Quebra de sigilo deve ser combatida, diz presidente da Amam

Andréa Haddad

Agamenon Alcântra Moreno Júnior     O presidente da Associação Mato-grossense de Magistrados (Amam), Agamenon Alcântara Moreno Júnior, evita polemizar a quebra de sigilo bancário e fiscal de magistrados pela corregedoria do Conselho Nacional de Justiça, sob a chancela da ministra Eliana Calmon, mas não deixa de dizer que a entidade é contra medidas similares por entender que infringe a Constituição. “A Amam, em princípio, se manifesta contra qualquer tipo de quebra de sigilo bancário e fiscal.

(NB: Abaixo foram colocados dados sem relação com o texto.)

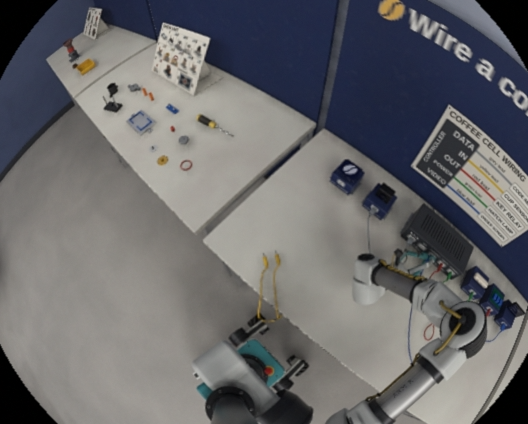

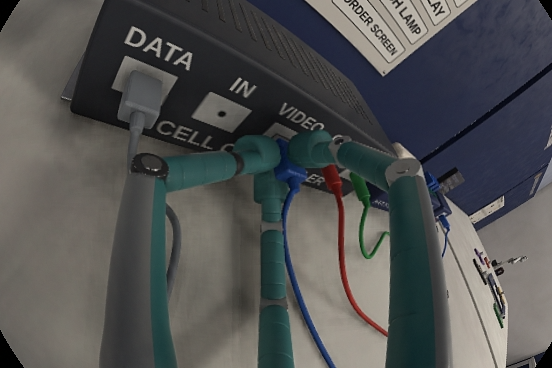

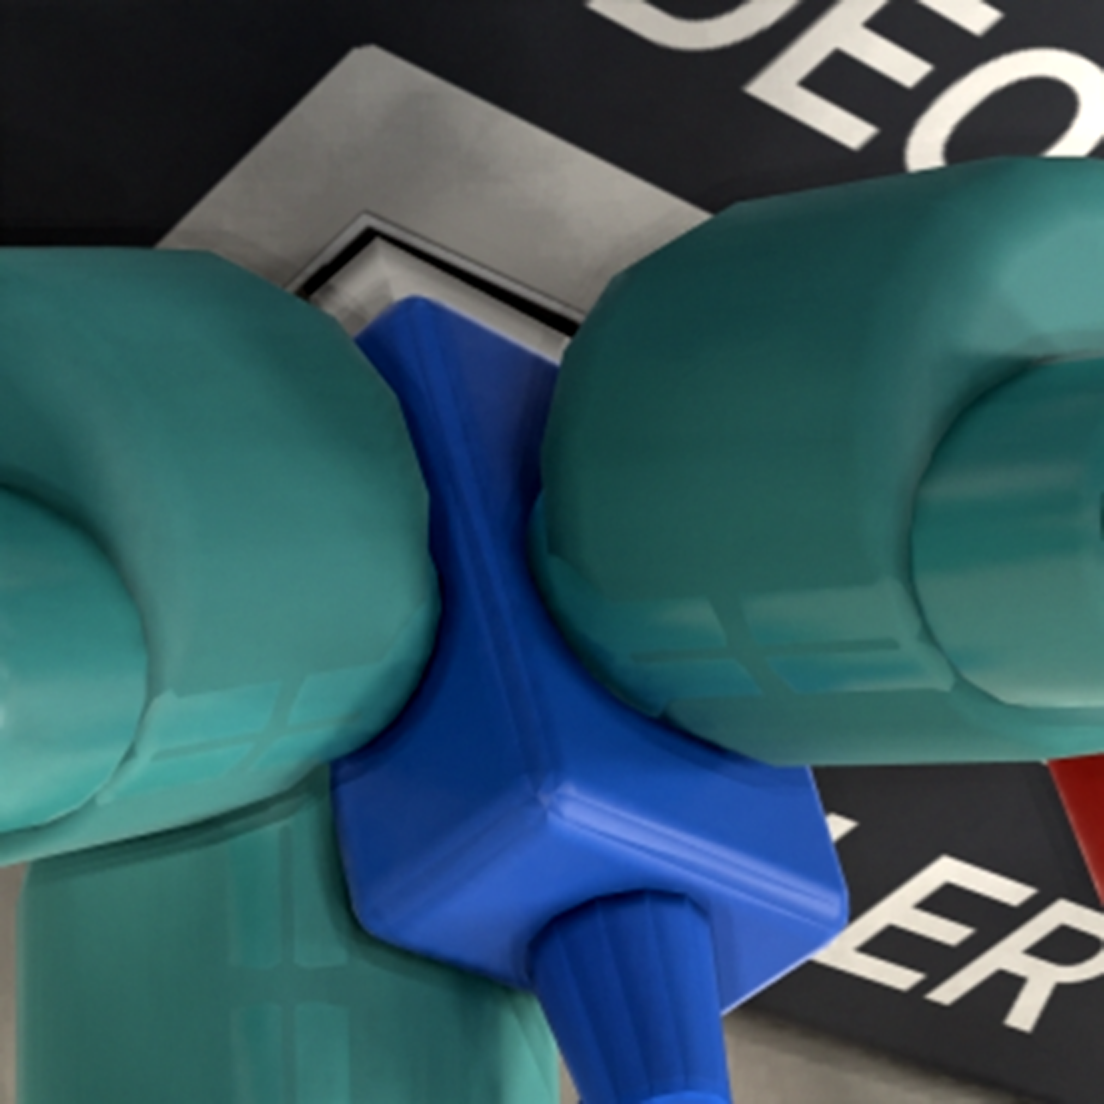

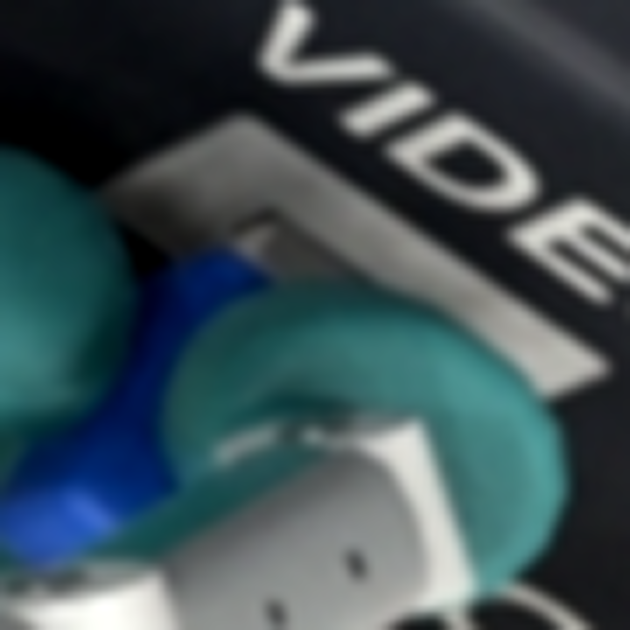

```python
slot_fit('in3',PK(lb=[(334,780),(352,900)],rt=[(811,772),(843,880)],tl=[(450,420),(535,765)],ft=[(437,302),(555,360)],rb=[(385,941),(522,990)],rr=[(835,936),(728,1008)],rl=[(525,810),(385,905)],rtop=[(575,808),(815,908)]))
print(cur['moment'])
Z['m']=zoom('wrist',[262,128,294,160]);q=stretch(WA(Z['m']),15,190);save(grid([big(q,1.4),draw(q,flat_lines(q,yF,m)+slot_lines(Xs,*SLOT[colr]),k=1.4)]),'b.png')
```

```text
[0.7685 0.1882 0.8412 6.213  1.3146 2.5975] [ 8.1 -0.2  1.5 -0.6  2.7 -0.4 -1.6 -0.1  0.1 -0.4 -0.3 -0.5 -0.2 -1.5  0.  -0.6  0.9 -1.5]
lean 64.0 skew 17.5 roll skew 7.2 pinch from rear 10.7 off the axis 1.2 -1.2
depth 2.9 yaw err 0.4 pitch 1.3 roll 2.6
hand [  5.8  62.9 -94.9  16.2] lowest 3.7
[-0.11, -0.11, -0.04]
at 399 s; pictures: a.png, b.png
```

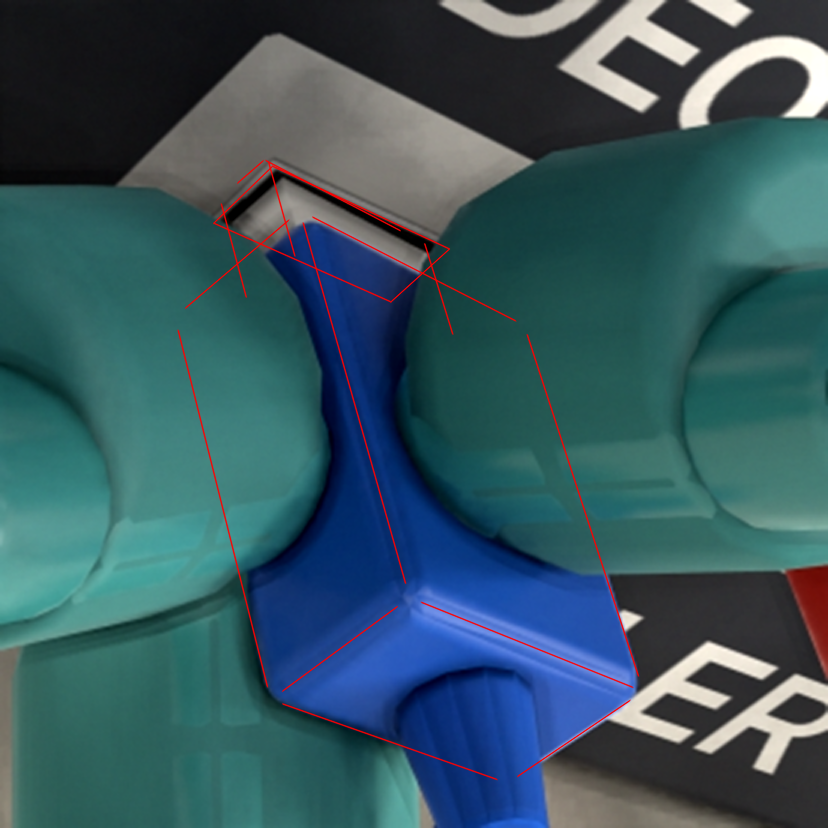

Se existiu, esta prática tem que ser combatida, não só contra magistrados, mas qualquer tipo de pessoa, pois a constituição prevê o sigilo, a menos que por determinação judicial”, disse, nesta quarta (18), em entrevista ao RDTV.

     Na ocasião, ele defendeu a importância do CNJ e amenizou a crise institucional envolvendo o órgão de controle do Judiciário e o Superior Tribunal Federal (STF), que expediu liminar suspendendo as inspeções do conselho. Segundo Agamenon, a Amam não tem conhecimento se de fato houve quebra de sigilo.

     “A própria associação foi favorável à criação do conselho, o atrito é específico quanto à função correcional do CNJ, referente à resolução 135. Toda denúncia tem que ser apurada, o ponto é saber se o conselho pode iniciar a investigação ou se o processo de início começa nas corregedorias dos tribunais”, frisou Agamenon.

Tudo é grave se há corrupção no Judiciário, diz ministra do CNJ

     O magistrado ponderou que as atribuições do CNJ vão além das inspeções. “O órgão tem uma função muito importante, por exemplo, que é pensar o funcionamento das comarcas e dos tribunais”, frisou.

     A polêmica gira em torno do pedido de informações feito pela corregedoria do CNJ ao Conselho de Controle de Atividades Financeiras (COAF) para verificar transações bancárias suspeitas, o que pode gerar movimentações incompatíveis com a renda. O documento, porém, não aponta o nome ou CPF, nem distingue magistrado de servidor. Os dados foram remetidos ao STF e anexados por Eliana na defesa contra a liminar que suspendeu as inspeções do conselho.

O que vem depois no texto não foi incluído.